Eating beetroot whole, rather than juicing will give you more fibre.
10. Peas
While strictly classed as a legume, green peas have been linked with various health benefits including cardiovascular health, Gill says. “They are both a good source of plant-based protein and fibres, such as resistant starch and pectin, and are naturally packed with flavonols, carotenoids, as well as vitamin C,” making them a wise, cheap and convenient freezer staple.
11. Iceberg lettuce, cucumber and celery
While there’s no such thing as an unhealthy vegetable, iceberg lettuce, cucumber and celery offer some of the least nutritional value in comparison to other veggies, according to Gill.

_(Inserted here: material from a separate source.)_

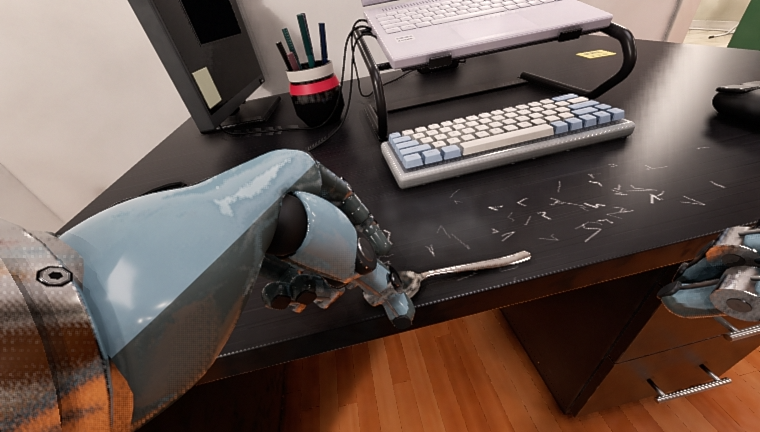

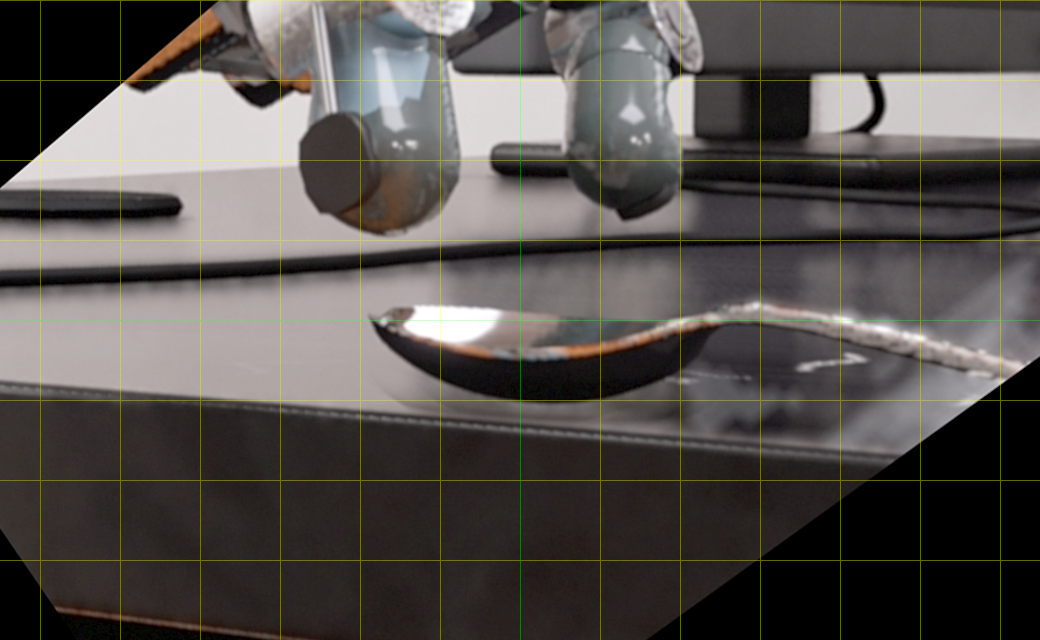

“These vegetables are low in calories and have a high water content but they contain less fibre, vitamins and minerals.” Iceberg lettuce is not as nutrient-dense as other leafy greens. That’s not to say it can’t have a place in a balanced diet – no one can deny it’s a crisp addition to homemade tacos, but there are more healthful alternatives, like rocket or kale or spinach.
Crunchy veggies like celery and cucumber are other examples – though chomping on them is said to be great for your teeth, and there’s no question they serve as a healthier (and hydrating) snack over, say, crisps with hummus, or that they make a great base for your spag bol.
It’s just that, if these were the only vegetables you were eating in a day or week, you’ll likely be missing out on some important nutrients and vital sources of fibre, making it hard to meet your recommended 30g of fibre a day.